The current Home Responsibility Protection, which reduces the years needed to qualify for a full pension to take account of years taken out of work to look after children or elderly relations, should be replaced says the society, so that women are kept within the contributions system and given credits for caring years on the same basis as the unemployed or disabled.

"It could actually increase women's contributions, since they would remain part of the system in these years and may be more likely to make voluntary contributions,'' said Shelagh Diplock, director of the Fawcett Society.

The society would also like the Bill to abandon the Government's proposal to increase the number of years' contributions needed by women to qualify for a full state pension from 39 to 44 years in line with the hurdle for men.

The Fawcett proposal would equalise the qualifying years at 39 for all, which would recognise that men's working lives are becoming more like women's, with years possibly away from work.

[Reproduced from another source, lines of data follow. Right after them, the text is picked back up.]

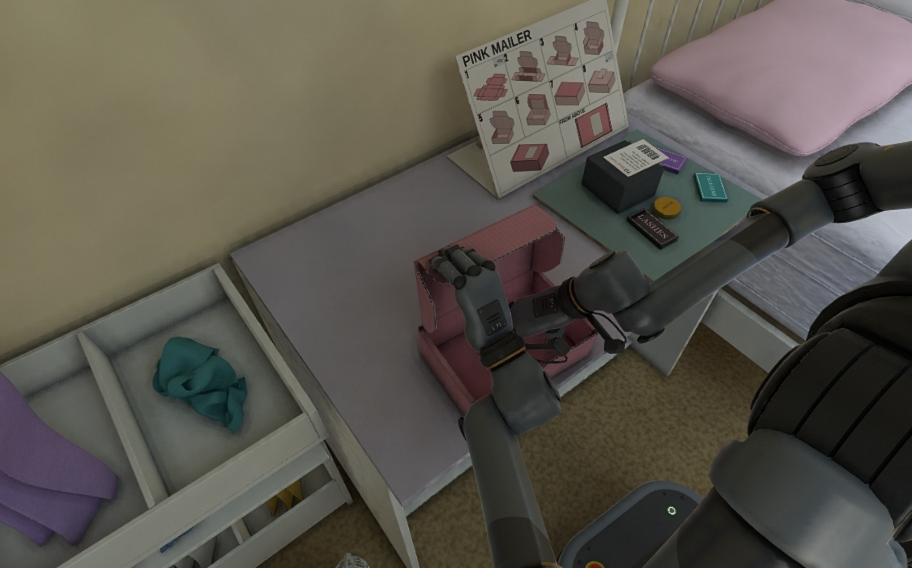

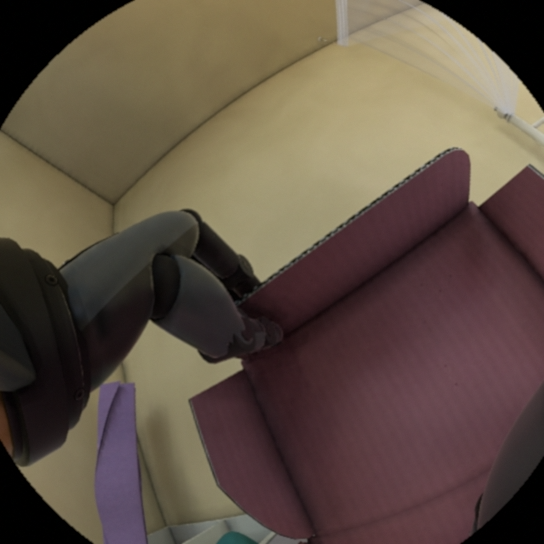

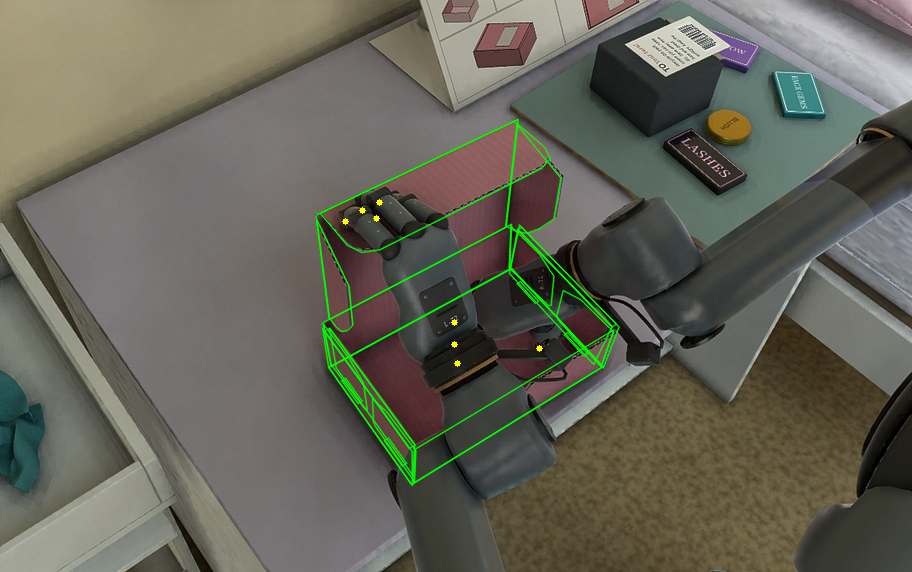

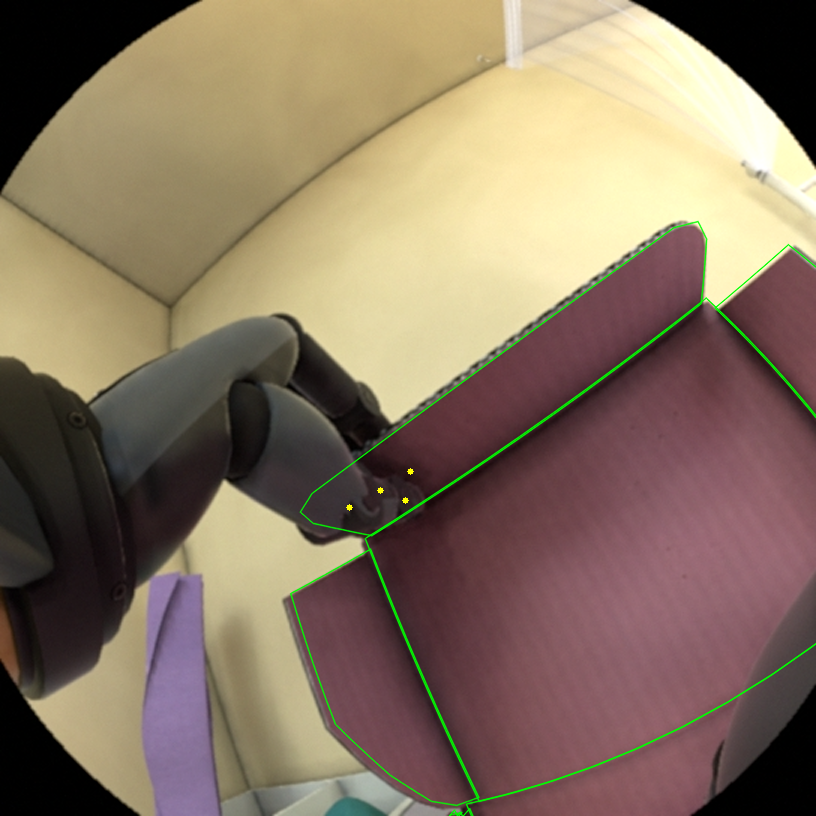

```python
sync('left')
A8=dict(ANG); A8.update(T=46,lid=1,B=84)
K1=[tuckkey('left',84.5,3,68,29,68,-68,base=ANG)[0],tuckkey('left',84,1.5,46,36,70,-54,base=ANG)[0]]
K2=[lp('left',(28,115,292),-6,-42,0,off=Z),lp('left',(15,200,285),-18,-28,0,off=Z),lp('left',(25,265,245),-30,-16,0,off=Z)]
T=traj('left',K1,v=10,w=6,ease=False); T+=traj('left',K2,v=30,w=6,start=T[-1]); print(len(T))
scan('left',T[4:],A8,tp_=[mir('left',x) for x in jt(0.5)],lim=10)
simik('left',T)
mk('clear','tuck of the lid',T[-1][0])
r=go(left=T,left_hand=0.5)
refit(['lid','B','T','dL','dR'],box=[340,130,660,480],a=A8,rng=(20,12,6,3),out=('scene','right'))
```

At the moment, 94 per cent of men manage to work for 44 years to gain their entitlement to a full state pension, while only 16 per cent of women manage to work the necessary 39 years. This is expected to rise to between a half and two-thirds by the year 2020.

Lorraine Fletcher, head of pensions and benefits at the Equal Opportunities Commission, said there was no magic formula that would give women a decent standard of living in their old age. However, she added that measures such as aligning the number of qualifying years for men and women would give a considerable boost to women.

She was commenting on a report commissioned from the social policy research unit at York University published this week, which concluded that the current reforms would make it harder for women to gain financial security in retirement.

This said that the £5bn a year saved by the Government through raising the State retirement age for women from 60 to 65 should be used to help women achieve an adequate income in retirement.